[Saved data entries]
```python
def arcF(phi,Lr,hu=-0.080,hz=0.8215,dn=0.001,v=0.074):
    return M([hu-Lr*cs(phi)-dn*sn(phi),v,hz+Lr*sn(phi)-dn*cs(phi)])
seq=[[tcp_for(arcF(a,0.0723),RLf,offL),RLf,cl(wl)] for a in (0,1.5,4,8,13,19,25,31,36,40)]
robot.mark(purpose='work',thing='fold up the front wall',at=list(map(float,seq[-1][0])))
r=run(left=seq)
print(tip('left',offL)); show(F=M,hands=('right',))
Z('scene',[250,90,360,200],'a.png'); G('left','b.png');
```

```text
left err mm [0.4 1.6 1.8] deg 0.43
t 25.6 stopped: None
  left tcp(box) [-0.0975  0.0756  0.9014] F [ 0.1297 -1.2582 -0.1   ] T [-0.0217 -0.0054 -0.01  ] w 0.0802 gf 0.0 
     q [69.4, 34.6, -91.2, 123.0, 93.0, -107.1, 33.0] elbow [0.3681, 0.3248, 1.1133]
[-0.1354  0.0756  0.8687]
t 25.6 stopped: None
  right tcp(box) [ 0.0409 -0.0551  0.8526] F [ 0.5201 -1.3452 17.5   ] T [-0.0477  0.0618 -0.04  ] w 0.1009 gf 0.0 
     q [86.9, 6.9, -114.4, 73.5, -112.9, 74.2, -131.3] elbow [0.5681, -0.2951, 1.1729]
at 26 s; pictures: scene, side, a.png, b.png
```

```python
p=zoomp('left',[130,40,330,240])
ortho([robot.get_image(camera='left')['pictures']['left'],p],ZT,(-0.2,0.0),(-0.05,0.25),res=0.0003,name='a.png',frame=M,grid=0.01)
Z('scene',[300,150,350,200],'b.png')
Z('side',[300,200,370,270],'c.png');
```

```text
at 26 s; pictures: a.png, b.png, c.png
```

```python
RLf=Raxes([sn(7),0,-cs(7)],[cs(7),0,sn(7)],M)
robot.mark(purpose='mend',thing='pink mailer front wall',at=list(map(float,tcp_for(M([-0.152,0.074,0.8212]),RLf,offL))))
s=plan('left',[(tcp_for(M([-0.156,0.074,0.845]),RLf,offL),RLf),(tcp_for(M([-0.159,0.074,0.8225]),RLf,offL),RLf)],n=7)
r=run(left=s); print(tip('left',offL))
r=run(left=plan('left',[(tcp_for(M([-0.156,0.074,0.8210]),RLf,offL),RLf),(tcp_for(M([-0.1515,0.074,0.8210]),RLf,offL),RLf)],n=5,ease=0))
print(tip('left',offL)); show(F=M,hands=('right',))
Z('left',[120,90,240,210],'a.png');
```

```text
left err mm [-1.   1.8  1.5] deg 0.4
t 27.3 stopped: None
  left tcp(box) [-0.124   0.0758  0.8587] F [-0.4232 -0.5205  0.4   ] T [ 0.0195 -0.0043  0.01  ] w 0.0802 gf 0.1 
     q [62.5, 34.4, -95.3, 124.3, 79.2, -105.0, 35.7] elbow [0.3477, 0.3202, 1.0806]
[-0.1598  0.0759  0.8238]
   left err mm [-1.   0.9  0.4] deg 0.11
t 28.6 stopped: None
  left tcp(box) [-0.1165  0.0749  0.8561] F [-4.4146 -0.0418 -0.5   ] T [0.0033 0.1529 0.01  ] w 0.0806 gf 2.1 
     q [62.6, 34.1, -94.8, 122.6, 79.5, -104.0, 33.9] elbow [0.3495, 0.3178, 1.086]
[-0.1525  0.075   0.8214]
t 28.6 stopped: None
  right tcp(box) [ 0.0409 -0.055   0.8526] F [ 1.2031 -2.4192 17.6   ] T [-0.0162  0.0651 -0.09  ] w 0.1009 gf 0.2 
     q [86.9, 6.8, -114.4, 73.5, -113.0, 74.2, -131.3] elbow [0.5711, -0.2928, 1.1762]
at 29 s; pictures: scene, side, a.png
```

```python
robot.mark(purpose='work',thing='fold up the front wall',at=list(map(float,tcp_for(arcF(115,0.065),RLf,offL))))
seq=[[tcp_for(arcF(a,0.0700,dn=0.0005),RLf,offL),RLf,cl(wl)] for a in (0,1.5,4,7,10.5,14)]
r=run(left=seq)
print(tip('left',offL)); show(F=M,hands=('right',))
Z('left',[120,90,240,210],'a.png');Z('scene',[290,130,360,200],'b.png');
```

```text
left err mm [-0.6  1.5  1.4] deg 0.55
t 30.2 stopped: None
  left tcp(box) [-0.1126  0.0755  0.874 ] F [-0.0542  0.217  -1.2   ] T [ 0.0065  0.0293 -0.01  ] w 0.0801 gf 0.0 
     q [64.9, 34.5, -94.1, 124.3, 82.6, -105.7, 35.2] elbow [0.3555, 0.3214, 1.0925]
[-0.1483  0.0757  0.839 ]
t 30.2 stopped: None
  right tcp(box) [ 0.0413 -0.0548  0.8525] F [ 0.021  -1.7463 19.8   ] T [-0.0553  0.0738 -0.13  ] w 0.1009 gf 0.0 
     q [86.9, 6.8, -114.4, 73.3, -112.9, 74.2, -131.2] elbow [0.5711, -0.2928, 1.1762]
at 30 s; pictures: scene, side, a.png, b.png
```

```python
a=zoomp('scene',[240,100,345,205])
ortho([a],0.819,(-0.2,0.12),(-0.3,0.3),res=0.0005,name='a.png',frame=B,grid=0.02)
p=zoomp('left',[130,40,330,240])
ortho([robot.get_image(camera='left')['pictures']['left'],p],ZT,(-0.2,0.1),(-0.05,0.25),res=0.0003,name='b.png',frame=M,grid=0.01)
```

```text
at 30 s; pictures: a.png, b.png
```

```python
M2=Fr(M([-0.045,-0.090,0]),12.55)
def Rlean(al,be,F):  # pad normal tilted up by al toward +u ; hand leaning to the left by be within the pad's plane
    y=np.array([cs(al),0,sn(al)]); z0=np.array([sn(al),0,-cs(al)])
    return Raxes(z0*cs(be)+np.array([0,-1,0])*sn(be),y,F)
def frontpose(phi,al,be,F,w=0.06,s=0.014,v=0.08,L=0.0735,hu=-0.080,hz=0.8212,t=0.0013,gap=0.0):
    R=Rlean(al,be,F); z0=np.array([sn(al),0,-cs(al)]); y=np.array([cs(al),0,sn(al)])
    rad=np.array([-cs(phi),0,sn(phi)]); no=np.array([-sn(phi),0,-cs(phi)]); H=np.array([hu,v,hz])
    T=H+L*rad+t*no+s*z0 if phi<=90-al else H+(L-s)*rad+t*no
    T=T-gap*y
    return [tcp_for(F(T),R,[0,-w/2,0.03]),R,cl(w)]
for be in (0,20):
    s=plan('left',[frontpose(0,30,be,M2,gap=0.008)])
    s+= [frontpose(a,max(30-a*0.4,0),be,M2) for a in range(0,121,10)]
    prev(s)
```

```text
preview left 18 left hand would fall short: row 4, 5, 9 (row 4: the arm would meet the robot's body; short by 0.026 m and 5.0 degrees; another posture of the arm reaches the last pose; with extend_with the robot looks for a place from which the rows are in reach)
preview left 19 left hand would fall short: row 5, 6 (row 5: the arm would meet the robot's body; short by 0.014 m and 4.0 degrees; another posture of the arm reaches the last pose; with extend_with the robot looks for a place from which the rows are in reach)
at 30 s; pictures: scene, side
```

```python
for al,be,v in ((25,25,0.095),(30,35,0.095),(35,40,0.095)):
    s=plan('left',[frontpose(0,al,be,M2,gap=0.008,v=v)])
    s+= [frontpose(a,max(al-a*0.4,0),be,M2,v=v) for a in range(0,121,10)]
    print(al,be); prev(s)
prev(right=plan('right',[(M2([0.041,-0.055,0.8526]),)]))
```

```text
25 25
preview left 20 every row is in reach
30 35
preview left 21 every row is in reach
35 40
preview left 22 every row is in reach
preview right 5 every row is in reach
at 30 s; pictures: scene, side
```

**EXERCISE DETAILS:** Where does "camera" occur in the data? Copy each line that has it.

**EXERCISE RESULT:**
ortho([robot.get_image(camera='left')['pictures']['left'],p],ZT,(-0.2,0.0),(-0.05,0.25),res=0.0003,name='a.png',frame=M,grid=0.01)
ortho([robot.get_image(camera='left')['pictures']['left'],p],ZT,(-0.2,0.1),(-0.05,0.25),res=0.0003,name='b.png',frame=M,grid=0.01)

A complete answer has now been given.